Conservo mis cintas VHS y he reunido más de quinientos DVD y unos trescientos Blu-ray. Aunque algún día desaparezcan los reproductores que aún me permiten disfrutar de mi colección de películas, siempre me quedará el consuelo de contemplar las carátulas. No creo que el DVD o el Blu-ray compartan la suerte del vinilo, que ha resurgido para convertirse en un homenaje a la nostalgia y una melancólica forma de coleccionismo. No habrá más alternativa que la resignación. Sin embargo, la frustración que produce la decadencia de los distintos formatos de vídeo no puede compararse con el sentimiento de duelo causado por el cierre de los cines de barrio. No recuerdo el nombre de todas las salas de mi antiguo barrio. Citaré sólo algunos cines: el Argüelles, el Princesa, el Urquijo, el Conde Duque, el Torre de Madrid. Casi todos ofrecían magníficos programas dobles desde mediados de los años sesenta. Pasé muchas horas en su penumbra, viendo una y otra vez clásicos del western, la comedia, el film noir o el cine bélico. No he olvidado la tarde en que encadené Murieron con las botas puestas con Río Bravo. No me gustaba ir al cine acompañado, pues consideraba que la soledad mejoraba mi concentración, convirtiendo cada película en una experiencia irrepetible. Aborrecía a los que hablaban o comían palomitas. No sólo porque molestaban o distraían, sino porque –sin advertirlo? diluían las emociones, perturbando el despliegue de magníficas y épicas ficciones.

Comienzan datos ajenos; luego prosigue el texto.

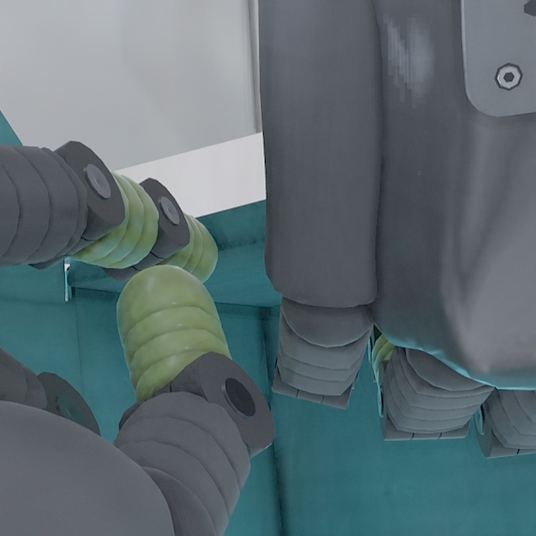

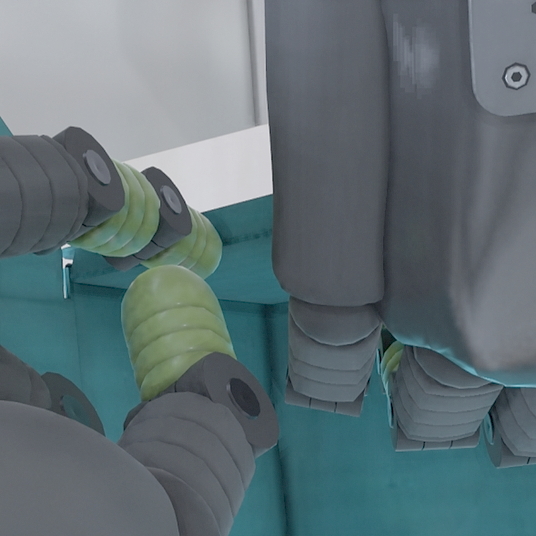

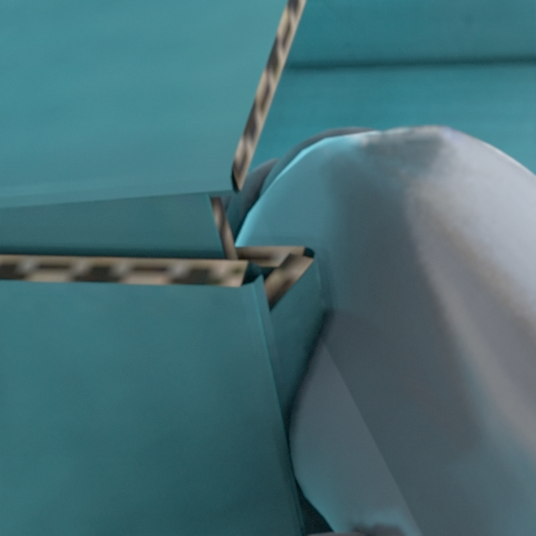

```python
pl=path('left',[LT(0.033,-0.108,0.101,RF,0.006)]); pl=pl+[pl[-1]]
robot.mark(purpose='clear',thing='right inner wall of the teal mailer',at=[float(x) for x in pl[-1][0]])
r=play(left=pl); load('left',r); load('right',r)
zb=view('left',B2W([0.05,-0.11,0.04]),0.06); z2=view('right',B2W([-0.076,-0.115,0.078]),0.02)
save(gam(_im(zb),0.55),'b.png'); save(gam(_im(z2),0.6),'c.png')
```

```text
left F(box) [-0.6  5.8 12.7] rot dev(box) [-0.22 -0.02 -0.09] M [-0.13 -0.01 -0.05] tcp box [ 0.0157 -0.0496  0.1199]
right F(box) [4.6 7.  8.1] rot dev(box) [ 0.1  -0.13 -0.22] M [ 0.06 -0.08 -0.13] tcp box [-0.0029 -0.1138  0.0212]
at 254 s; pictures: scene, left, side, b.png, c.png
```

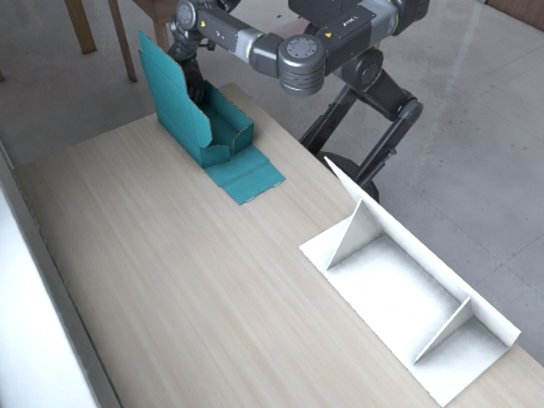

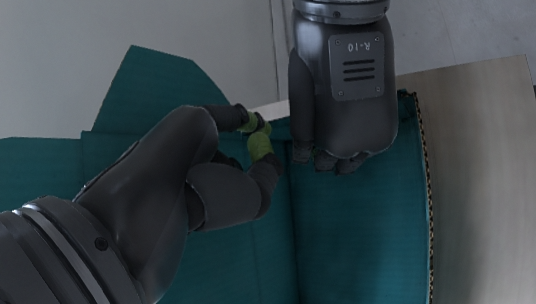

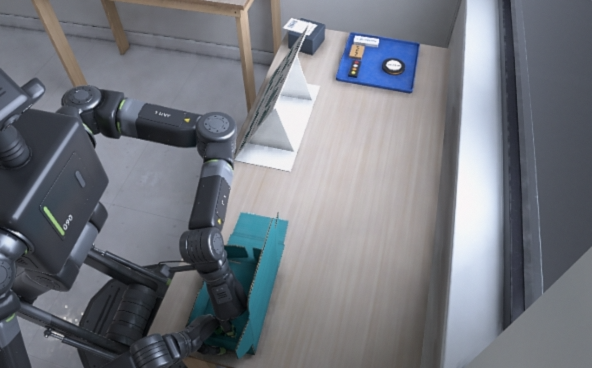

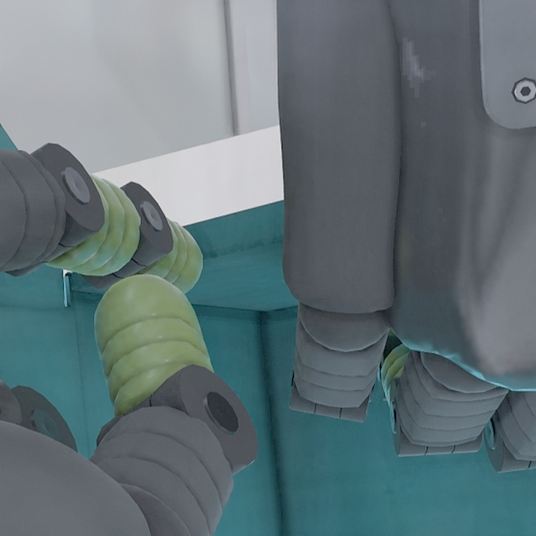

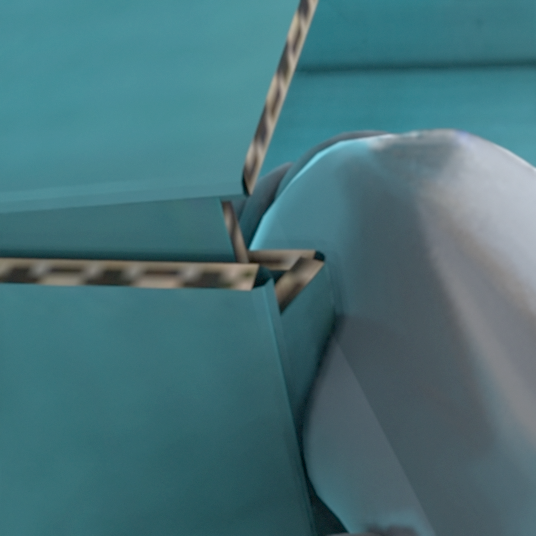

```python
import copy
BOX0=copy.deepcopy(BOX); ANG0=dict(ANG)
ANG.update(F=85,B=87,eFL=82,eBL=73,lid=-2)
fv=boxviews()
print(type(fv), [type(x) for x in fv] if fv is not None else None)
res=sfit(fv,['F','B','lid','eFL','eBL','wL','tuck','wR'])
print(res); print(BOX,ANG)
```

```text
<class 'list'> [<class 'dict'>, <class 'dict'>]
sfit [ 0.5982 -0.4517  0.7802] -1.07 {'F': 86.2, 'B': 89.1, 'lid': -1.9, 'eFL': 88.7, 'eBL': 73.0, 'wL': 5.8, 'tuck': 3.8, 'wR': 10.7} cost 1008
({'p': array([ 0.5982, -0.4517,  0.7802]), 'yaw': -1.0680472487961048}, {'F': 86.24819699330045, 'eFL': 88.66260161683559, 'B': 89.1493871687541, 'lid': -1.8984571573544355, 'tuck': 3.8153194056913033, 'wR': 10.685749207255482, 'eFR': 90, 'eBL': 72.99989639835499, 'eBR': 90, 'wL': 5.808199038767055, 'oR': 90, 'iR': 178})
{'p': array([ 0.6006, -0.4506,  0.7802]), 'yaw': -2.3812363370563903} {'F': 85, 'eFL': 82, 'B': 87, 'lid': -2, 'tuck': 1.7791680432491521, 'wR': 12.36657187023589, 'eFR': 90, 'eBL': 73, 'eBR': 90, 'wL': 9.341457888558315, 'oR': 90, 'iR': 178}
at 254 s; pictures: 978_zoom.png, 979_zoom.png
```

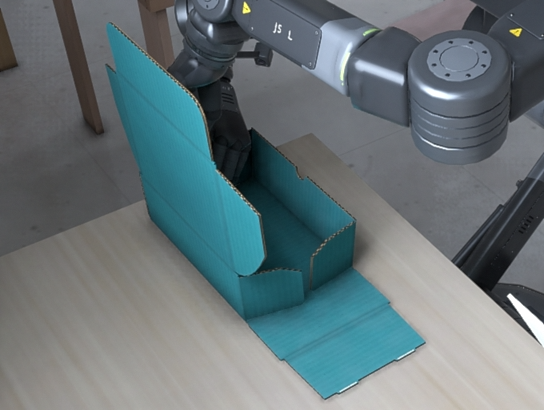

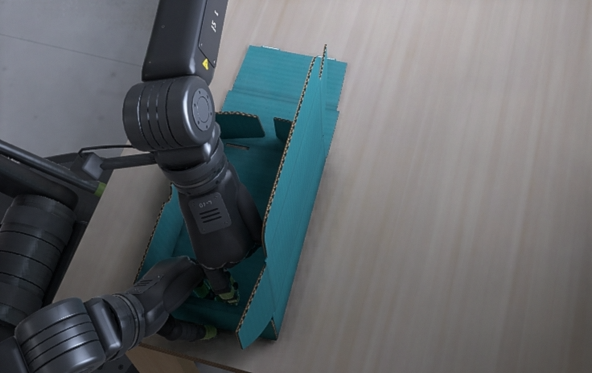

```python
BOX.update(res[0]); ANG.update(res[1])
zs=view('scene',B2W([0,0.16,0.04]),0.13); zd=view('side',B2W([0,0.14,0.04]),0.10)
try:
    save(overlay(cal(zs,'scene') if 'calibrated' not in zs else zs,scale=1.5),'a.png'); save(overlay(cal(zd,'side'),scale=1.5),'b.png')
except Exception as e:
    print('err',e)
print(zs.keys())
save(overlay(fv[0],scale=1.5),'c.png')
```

Dirigida por Raoul Walsh y estrenada en 1941, Murieron con las botas puestas narraba las peripecias de George Armstrong Custer, abordando los aspectos más amables del personaje, como sus ideas románticas sobre la milicia, su pasión por las cebolletas y su carácter alegre y optimista. La película no ocultaba su talante pendenciero e indisciplinado, ni su pasión por los uniformes de fantasía, con toda clase de adornos y extravagancias. También mostraba su paradójica integridad. A pesar de su enorme ambición, arriesgó su carrera para denunciar los abusos que sufrían los indios por parte del gobierno. Eso no le impidió perpetrar una matanza en el río Washita, atacando en noviembre de 1868 a un poblado cheyenne que agitó inútilmente la bandera blanca cuando advirtió la presencia del Séptimo de Caballería. Valiente hasta la temeridad, Custer era un oficial despiadado, que imponía la disciplina a latigazos y fusilaba sin juicio a desertores y guerrilleros confederados. Raoul Walsh prefirió ignorar esas cuestiones, convirtiendo a Custer en el perfecto héroe estadounidense. Con un enorme encanto personal, el joven teniente Custer lograba la simpatía del veterano general Winfield Scott, soberbiamente interpretado por Sydney Greenstreet, ofreciéndole su bandeja de cebolletas en un restaurante de Washington. Era la última ración disponible y el general agradecía el gesto, asignándole un destino en el frente. Su buena estrella le ayudaría a desempeñar un papel crucial en un momento crítico para la Unión, obteniendo fama y ascensos. En una película de acción, las escenas más inolvidables no transcurrían en el campo de batalla, sino en escenarios domésticos. Su accidentado romance y boda con Elizabeth Bacon, «Libbie» (Olivia de Havilland) desembocaban en uno de las secuencias más emotivas del cine, cuando ambos se despedían en vísperas de la batalla de Little Bighorn. Las palabras de despedida de Custer resultaban particularmente conmovedoras: «Adiós. Pasear a su lado por la vida fue muy agradable, señora».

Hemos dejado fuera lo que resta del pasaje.